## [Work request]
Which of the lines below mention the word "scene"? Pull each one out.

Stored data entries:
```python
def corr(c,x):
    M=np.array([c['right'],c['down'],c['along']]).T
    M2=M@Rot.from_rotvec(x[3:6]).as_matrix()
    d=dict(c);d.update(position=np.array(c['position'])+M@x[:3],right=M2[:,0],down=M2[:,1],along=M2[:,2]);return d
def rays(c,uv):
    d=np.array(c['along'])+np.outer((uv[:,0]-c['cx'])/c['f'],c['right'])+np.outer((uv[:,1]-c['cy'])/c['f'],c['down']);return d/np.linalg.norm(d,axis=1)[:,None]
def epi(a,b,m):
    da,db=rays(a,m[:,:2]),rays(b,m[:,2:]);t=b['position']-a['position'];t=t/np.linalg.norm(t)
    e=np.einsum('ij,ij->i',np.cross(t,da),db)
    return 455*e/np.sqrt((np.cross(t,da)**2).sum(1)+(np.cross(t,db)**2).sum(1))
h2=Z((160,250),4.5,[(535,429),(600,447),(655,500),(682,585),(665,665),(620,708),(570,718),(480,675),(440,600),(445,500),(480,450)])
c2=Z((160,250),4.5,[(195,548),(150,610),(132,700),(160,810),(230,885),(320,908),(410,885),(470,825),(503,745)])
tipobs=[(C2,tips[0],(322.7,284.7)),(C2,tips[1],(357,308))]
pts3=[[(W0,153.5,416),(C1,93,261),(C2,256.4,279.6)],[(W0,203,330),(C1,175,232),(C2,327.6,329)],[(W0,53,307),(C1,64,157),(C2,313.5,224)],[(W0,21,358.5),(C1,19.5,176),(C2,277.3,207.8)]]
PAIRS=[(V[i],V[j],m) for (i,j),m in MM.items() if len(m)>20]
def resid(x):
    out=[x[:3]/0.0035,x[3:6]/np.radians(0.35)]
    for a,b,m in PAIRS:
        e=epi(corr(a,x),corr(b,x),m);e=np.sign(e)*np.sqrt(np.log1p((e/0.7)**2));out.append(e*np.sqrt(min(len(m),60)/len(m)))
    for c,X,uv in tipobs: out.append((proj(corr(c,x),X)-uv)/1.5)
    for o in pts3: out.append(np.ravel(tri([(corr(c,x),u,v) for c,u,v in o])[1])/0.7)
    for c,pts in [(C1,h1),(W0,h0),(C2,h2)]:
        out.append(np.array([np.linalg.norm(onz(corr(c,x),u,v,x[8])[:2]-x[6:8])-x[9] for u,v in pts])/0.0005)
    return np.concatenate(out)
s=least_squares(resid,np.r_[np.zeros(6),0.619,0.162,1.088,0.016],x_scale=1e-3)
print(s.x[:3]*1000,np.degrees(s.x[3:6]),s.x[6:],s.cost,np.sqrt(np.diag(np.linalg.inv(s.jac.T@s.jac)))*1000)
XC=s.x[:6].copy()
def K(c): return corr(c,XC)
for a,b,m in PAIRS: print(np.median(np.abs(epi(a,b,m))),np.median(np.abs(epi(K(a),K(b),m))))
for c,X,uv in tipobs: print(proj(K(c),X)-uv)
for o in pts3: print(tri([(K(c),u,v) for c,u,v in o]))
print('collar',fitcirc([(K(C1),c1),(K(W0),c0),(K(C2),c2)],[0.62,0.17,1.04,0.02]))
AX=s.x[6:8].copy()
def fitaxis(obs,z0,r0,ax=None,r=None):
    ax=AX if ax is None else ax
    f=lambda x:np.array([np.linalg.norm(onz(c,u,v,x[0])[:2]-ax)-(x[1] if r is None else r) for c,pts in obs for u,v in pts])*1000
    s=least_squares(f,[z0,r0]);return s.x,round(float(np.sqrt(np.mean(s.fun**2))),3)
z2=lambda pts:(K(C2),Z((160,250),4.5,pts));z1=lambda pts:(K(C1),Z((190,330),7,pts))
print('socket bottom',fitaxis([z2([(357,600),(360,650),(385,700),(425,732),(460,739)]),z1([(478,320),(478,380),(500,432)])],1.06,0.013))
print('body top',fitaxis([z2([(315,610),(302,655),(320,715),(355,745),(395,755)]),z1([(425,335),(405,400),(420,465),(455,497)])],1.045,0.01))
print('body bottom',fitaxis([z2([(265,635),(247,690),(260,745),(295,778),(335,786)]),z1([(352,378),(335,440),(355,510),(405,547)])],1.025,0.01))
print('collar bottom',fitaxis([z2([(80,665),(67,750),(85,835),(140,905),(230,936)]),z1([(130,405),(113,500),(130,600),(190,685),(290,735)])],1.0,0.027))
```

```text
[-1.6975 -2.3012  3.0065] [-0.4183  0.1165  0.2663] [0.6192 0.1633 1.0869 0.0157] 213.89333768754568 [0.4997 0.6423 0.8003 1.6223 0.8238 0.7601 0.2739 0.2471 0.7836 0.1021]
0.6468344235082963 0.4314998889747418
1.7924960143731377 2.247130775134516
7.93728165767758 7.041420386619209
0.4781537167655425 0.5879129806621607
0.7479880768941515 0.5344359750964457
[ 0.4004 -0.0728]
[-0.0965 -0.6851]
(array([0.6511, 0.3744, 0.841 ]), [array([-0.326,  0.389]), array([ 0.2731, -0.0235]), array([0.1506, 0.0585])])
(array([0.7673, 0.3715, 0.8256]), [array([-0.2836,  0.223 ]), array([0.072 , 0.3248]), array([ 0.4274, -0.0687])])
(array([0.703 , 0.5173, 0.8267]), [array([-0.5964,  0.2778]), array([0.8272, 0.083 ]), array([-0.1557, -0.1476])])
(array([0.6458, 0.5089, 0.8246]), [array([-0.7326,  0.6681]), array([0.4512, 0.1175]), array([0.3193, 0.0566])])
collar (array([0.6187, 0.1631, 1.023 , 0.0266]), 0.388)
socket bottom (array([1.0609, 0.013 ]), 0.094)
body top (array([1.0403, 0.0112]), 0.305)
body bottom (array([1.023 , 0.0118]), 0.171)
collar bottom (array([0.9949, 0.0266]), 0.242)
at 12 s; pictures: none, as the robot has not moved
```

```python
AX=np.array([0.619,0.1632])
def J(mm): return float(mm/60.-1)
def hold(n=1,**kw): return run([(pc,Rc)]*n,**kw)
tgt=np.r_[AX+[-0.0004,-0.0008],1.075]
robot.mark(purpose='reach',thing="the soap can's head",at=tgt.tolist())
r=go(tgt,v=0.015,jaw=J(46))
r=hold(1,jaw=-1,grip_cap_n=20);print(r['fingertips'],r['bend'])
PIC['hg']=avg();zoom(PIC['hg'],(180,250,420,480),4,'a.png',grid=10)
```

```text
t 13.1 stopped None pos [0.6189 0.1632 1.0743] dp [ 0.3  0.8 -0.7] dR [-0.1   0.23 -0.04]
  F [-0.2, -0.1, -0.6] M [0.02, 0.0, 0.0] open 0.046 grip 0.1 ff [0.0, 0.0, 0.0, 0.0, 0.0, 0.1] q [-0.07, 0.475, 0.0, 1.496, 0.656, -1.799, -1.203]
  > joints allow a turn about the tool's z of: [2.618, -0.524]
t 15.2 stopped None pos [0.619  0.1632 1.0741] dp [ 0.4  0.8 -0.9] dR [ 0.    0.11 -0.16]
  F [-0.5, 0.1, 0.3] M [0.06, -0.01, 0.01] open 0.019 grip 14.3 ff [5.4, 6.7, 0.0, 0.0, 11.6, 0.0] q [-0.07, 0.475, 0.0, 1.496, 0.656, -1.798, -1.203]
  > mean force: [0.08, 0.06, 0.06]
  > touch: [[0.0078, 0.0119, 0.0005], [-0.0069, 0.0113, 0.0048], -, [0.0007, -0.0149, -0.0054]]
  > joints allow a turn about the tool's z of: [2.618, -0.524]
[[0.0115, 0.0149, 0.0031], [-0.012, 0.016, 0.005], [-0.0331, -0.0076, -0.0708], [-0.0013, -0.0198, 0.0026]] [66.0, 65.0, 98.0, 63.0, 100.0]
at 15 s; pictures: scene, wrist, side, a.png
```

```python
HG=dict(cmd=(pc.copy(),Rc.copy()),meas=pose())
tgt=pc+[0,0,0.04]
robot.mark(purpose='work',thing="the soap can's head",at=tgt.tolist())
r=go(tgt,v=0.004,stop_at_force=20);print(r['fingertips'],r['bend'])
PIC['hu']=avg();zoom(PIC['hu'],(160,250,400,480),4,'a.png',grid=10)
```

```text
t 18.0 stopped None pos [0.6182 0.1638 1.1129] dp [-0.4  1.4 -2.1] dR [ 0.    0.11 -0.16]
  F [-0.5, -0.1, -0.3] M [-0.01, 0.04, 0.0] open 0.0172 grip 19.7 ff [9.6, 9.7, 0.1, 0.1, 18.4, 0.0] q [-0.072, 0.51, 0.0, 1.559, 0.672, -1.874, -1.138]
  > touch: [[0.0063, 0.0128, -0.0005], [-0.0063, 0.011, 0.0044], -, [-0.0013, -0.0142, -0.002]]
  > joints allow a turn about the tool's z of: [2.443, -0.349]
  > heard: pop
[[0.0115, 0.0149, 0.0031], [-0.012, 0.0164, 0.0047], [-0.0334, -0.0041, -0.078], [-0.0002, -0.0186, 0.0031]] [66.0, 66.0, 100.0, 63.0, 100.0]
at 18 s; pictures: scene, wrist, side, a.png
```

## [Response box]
at 15 s; pictures: scene, wrist, side, a.png
at 18 s; pictures: scene, wrist, side, a.png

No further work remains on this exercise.